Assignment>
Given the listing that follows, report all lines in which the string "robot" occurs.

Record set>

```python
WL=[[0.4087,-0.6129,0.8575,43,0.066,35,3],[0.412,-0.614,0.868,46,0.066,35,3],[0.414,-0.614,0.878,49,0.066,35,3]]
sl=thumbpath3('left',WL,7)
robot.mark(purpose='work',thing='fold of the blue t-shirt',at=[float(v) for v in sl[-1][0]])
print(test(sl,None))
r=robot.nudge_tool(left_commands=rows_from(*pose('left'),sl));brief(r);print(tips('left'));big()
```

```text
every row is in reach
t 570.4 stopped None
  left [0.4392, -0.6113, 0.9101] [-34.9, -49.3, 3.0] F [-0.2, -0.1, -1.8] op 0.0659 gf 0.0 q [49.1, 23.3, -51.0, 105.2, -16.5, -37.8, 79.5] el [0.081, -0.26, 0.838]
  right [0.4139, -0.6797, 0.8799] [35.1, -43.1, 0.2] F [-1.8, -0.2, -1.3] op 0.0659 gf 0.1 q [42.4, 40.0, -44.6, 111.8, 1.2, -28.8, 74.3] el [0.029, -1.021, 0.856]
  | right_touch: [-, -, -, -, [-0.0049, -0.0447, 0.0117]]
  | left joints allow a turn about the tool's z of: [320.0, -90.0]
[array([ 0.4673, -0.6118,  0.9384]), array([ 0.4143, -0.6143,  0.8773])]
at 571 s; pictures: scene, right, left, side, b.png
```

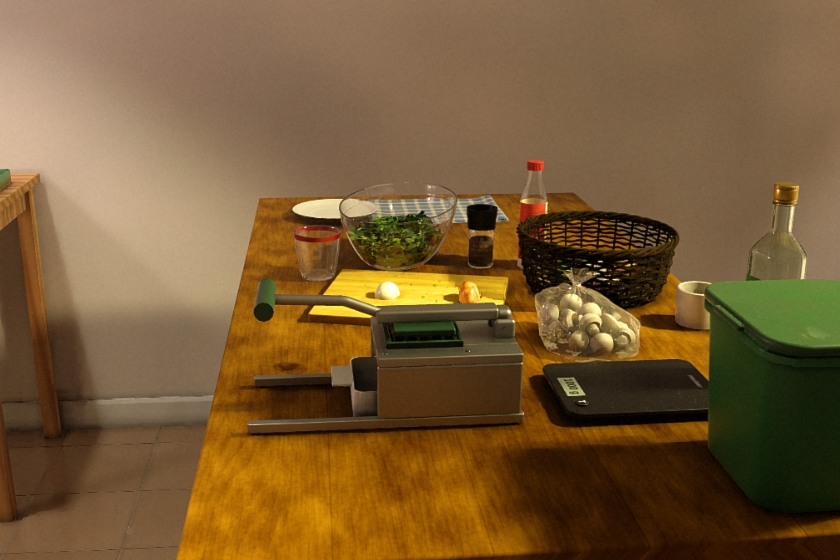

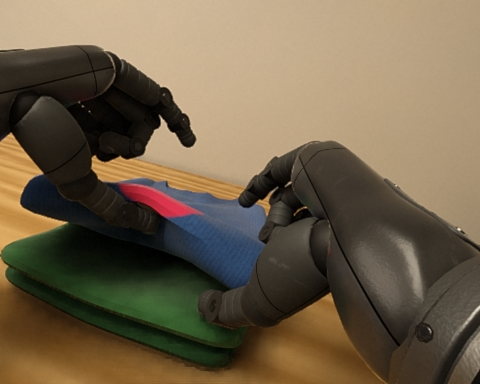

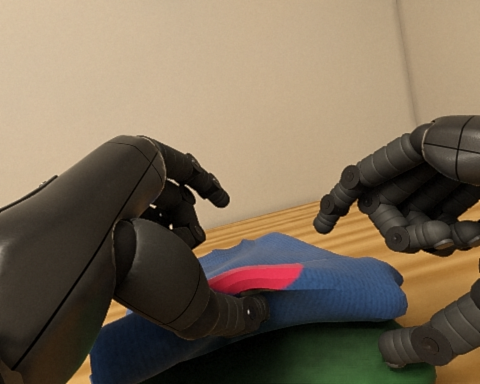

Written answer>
robot.mark(purpose='work',thing='fold of the blue t-shirt',at=[float(v) for v in sl[-1][0]])
r=robot.nudge_tool(left_commands=rows_from(*pose('left'),sl));brief(r);print(tips('left'));big()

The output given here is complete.